Будьте благородны как в изобилии, так и в экономии вашей дикции; не жалейте богатства, которое вы можете вложить, и не терпите излишеств, которые можно вычеркнуть. Помните лакедемонянина, который был оштрафован за то, что сказал тремя словами то, что можно было бы выразить двумя. Не бросайте дюжину расплывчатых эпитетов на вещь в надежде, что какой-то из них подойдет; но изучайте каждую фразу так тщательно, чтобы самый изобретательный критик не мог изменить ее, не испортив весь отрывок для всех, кроме самого себя. По той же причине не прибегайте, как это было практикой несколько лет назад, к немецким комбинациям, сердечным излияниям, душевным настроениям и дефисным фразам вообще; но сверните свою мысль в одно хорошее английское слово. Нет недостатка, который кажется столь безнадежным, как банальность, но на самом деле легче возвысить банальное, чем уменьшить напыщенное. Как мало людей во всей гордости культуры могут подражать легкой грации письма яркой женщины!
Имейте достаточно веры в свою индивидуальность, чтобы решительно сдерживать ее год или два. У человека не так много интеллектуального капитала, который не может позволить себе короткий интервал скромности. Преждевременный индивидуализм обычно заканчивается либо реакцией против первоначальных причуд, либо манерностью, которая увековечивает их. Никто не достаточно велик для манерности, потому что, хотя в руках сильного человека она заключает нас в тюрьму нового очарования, мы вскоре устаем, а затем ненавидим нашу тюрьму навсегда.
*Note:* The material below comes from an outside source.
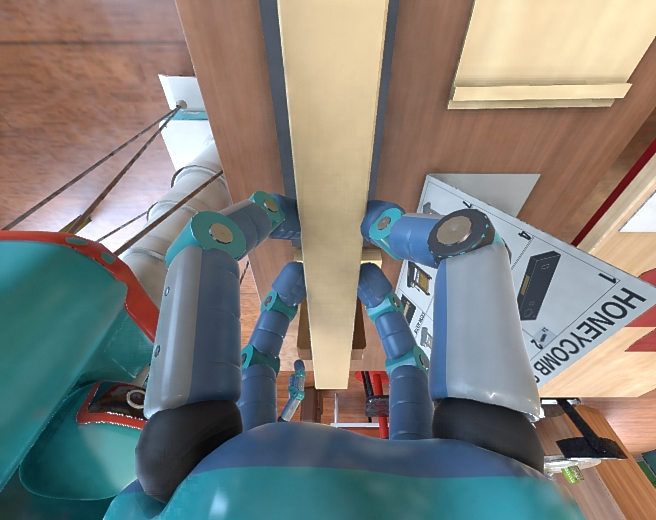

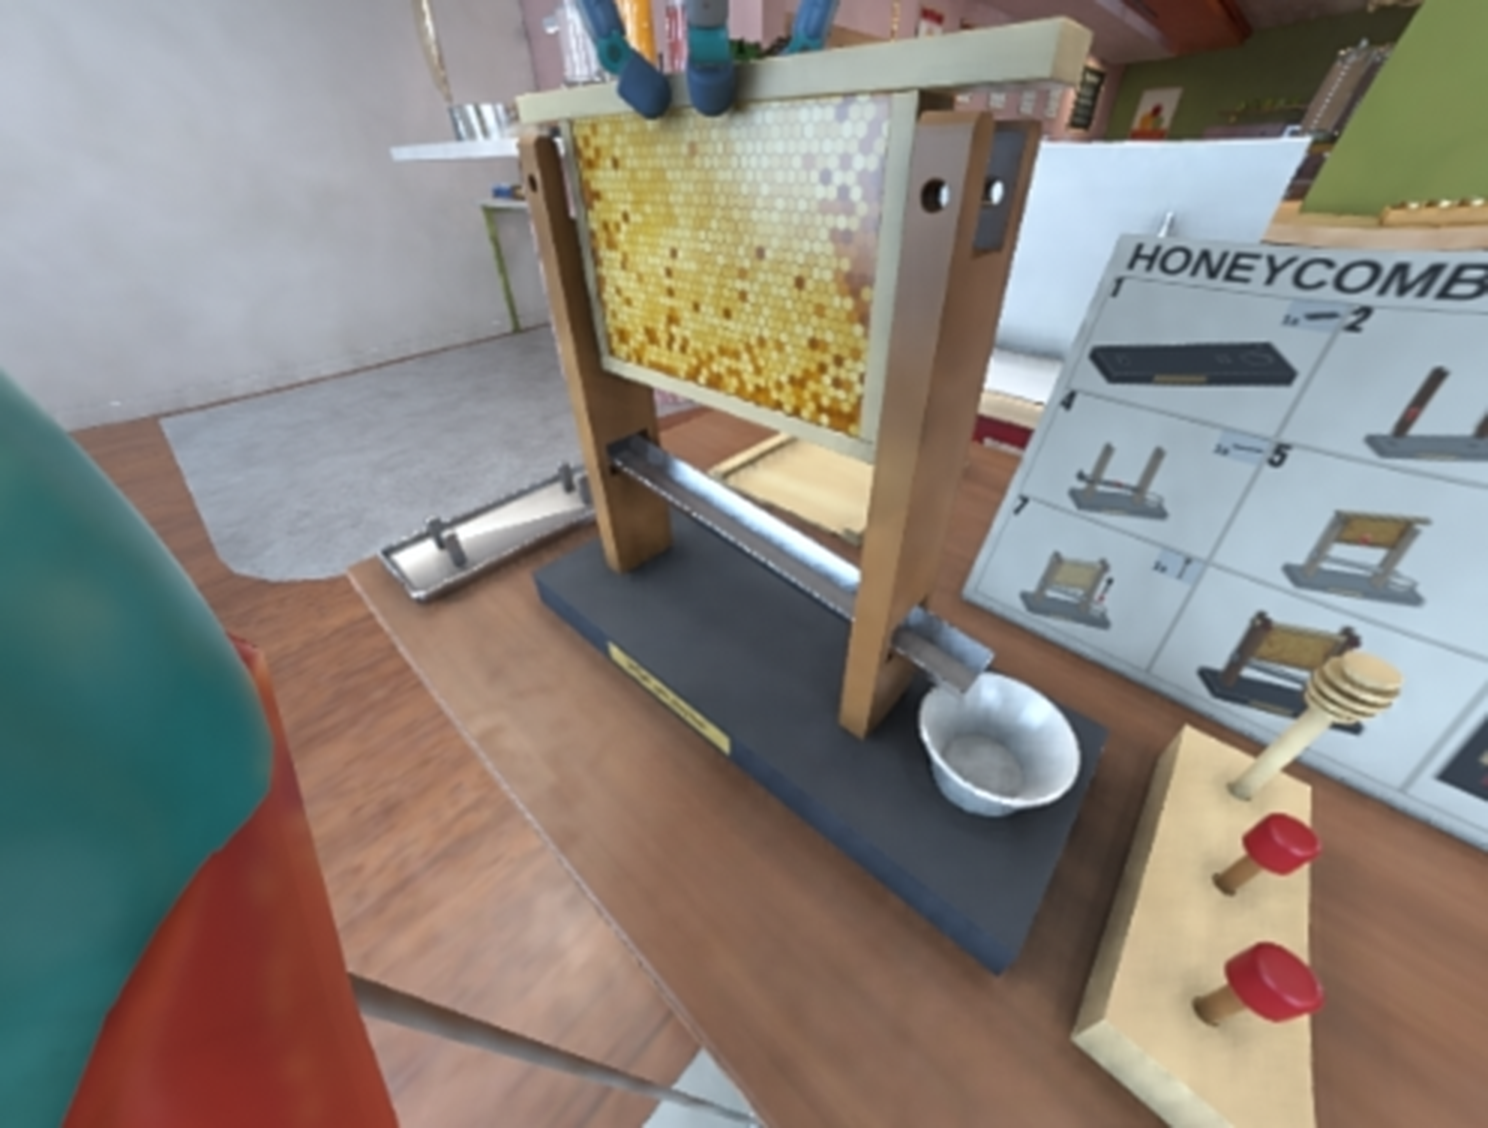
Как искрился свежий блеск Рида в «Пег Уоффингтон»! — но в какие неприятные аффектации он с тех пор выродился! Карлейль был благом для человеческого рода среди хромоты, в которую приходил английский стиль; но кто теперь не устал от него и его словечек? Он был Дженнером нашего современного стиля, прививающим и спасающим нас всех своим причудливым откровенным германизмом, а затем умирающим от своей собственной болезни. Теперь эпоха переросла его и приближается к способу письма, который объединяет гладкость восемнадцатого века с жизненной силой семнадцатого, так что сэр Томас Браун и Эндрю Марвелл кажутся нам такими же близкими, как Поуп или Аддисон, — стиль, пронизанный лучшим духом Карлейля, без следа карлейлизма.